In your opinion, how does the score compare to the original Angelo Badalamenti’s Cabin Fever (2002) score?

In my opinion, they’re two different animals. For the reboot, they wanted a bigger sound which incorporated electronics and full orchestra. Badalamenti and Barr’s score for the original was a little more eclectic with Barr’s string arrangements and small ensemble along with Badalamenti’s signature sound.

You have also worked on numerous games and animated series. How did you get involved with Batman Unlimited TV series?

The Batman Unlimited work was mainly direct-to-video features and along with that came a series of shorts for each feature I worked on. Getting involved in that was having the right material on my reel at the right time with the right person hearing it. : )

How would you compare scoring between games, films and TV series?
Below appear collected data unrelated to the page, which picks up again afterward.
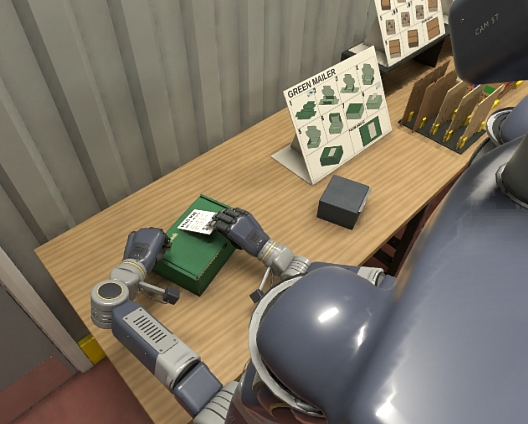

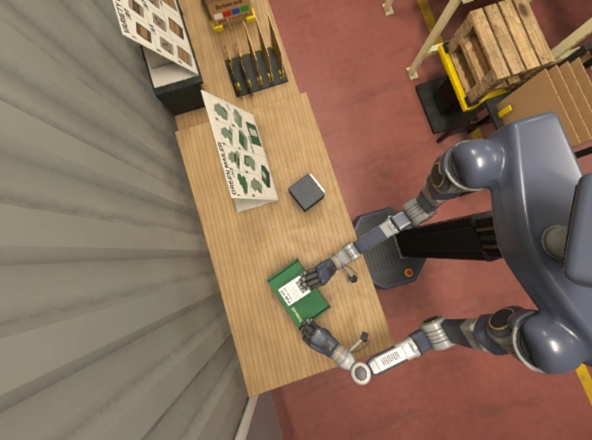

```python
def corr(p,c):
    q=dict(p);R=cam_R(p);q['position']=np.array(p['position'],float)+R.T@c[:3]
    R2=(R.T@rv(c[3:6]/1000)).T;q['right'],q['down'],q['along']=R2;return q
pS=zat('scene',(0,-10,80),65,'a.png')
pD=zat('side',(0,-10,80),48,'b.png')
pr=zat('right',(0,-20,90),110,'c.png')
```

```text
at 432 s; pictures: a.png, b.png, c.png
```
The main difference between all three, are the production schedules and deadlines. I’ve worked on certain games for more than a year, sometimes even up to 3 years. Movies range from one to three months turnaround time, and TV is the tightest where you’re on an episode for one week and the next week it repeats and so on.

This is for someone who would like to start composing for films. In your opinion, how much music does one have to write in order to cover a fully featured film?

The amount of music varies on the film, of course. On any film I have been on so far in my career I haven’t had to write more than 100 minutes of music. There are movies that call for 2 hours of music to be written. All of that music doesn’t end up in the film, but sometimes you find yourself writing A LOT of music for films.

This one is for the gearheads. What tools and technology are you currently using and why?

I use mainly MAC for my DAW which is Digital Performer. The Windows computer I have is a sample workhorse. I honestly do everything in the box. I have some outboard gear for mixing, but nothing too crazy, an Obsidian compressor, a summing mixer, etc.

What do you think was the most memorable moment in your scoring career so far?

Being nominated for an Annie Award (Outstanding Achievement, Music in an Animated Feature) in 2016 for my work on Batman Unlimited: Monster Mayhem.

What are you working on right now and can you tell us more about that project?

I am currently working on a new animated series for Warner Bros. Animation, Justice League Action. I believe the premiere will be sometime this October 2016. Also I am finishing up work on a 7-episode sci-fi series called ATROPA. You can actually view the pilot (proof of concept) over at Vimeo if you search ATROPA. The third project I am on is a live-action pilot for Adult Swim, hopefully to be announced soon.

Any hints, tips or motivational speeches for the readers?

Don’t get discouraged. It is a long journey and you have to be in it 150%. There are so many talented composers out there in the field at all levels of success. Also, two words come to mind, persistence and kindness. You must be determined to succeed but at the same time being super easy to work with and easy get along with. Lose the composer ego. Yes, you work alone most of the time in your studio creating your cues that you think are great, but film, tv and games are a collaborative effort. If you can’t take criticism from the people you’re working with, you are doomed. Nurture every relationship you create in the business. Musical talent can get you in the door but it definitely doesn’t keep you there. If you have a style, by all means, run with it. Be YOU. Enjoy the journey and don’t look for or expect the destination.